Many investors can often take an investment stance that might be considered a little too cautious and this could result in a poorer outcome. Where your investment time period is 25 years plus you can afford to take a little more investment risk….
Example
Client aged 36 at outset elects to invest € 500 per month into their pension plan and seeks an investment return (gross of management charges of 1% p.a.) of 4% p.a.
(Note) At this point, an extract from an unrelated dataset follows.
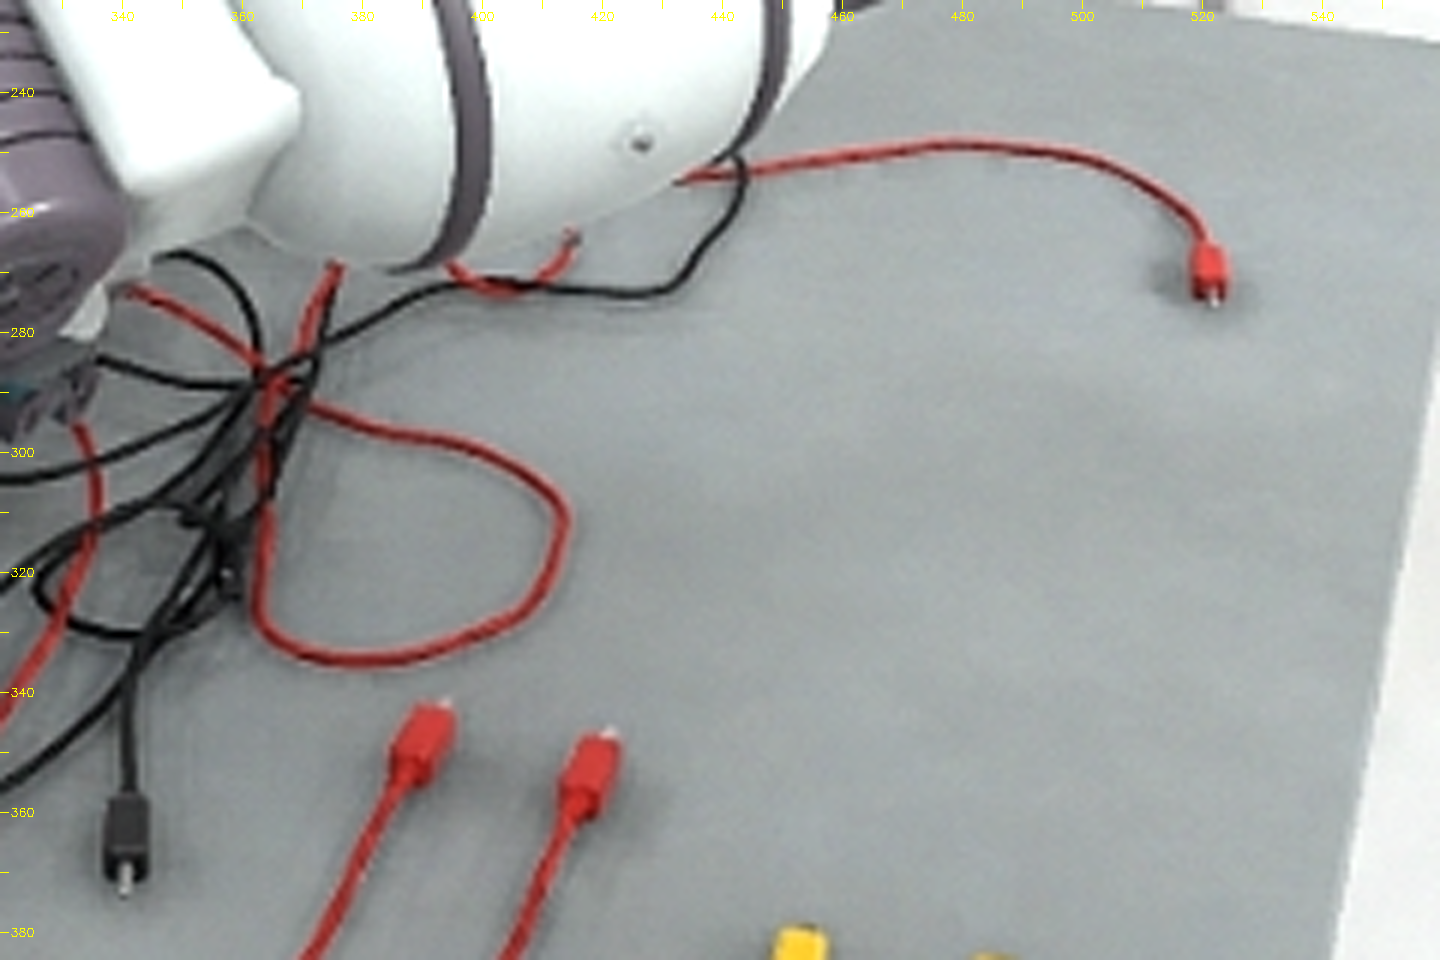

On this basis if he secures an annualised return of 4% p.a. he might secure a pension fund at age 68 of € 322,518
The client is anxious to boost his pension plan and considers whether he might stretch to investing an additional € 100 per month (€ 600) – if he elected to do so the final pension fund at age 68 might be € 387,022
Of course the same client could have the markets do a bit more of the “heavy lifting” – and seek to reposition the portfolio to seek a somewhat higher annualised return of 5% p.a. (1% additional annual return).
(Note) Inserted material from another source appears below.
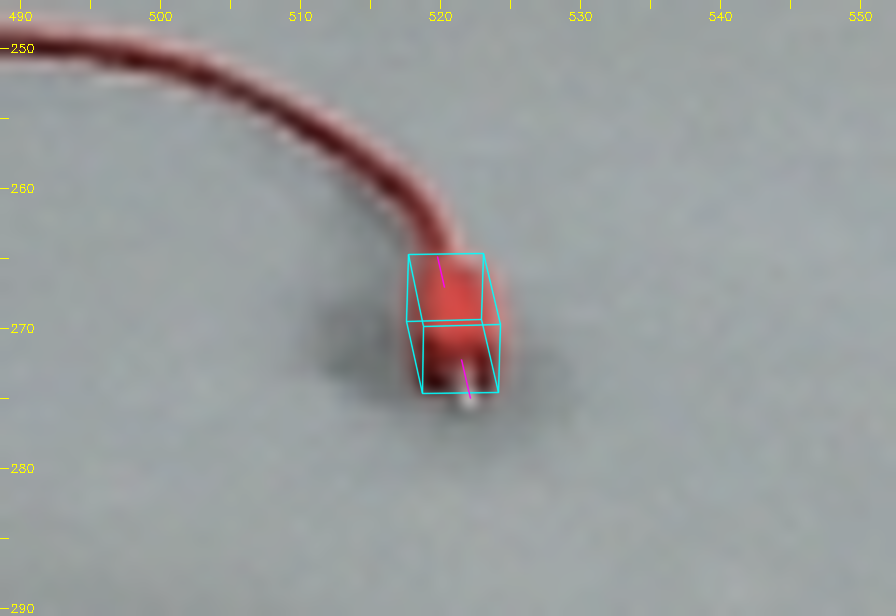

If he elected to continue to invest € 500 per month and did indeed secure 5% p.a. the anticipated final fund value at age 68 will be € 389,643.
Whilst it is important to position yourself such that you are comfortable with the level of risk associated with your pension we would also add a note of caution – don’t be too risk adverse especially when you might have 15 + years to your anticipated retirement date.
Of course where you might have 10 years or less away from your retirement age you need to take a more prudent approach as you do not have sufficient time to recover market losses over this type of investment period.
All pension growth is tax exempt and you receive tax relief (subject to limits) on your contributions.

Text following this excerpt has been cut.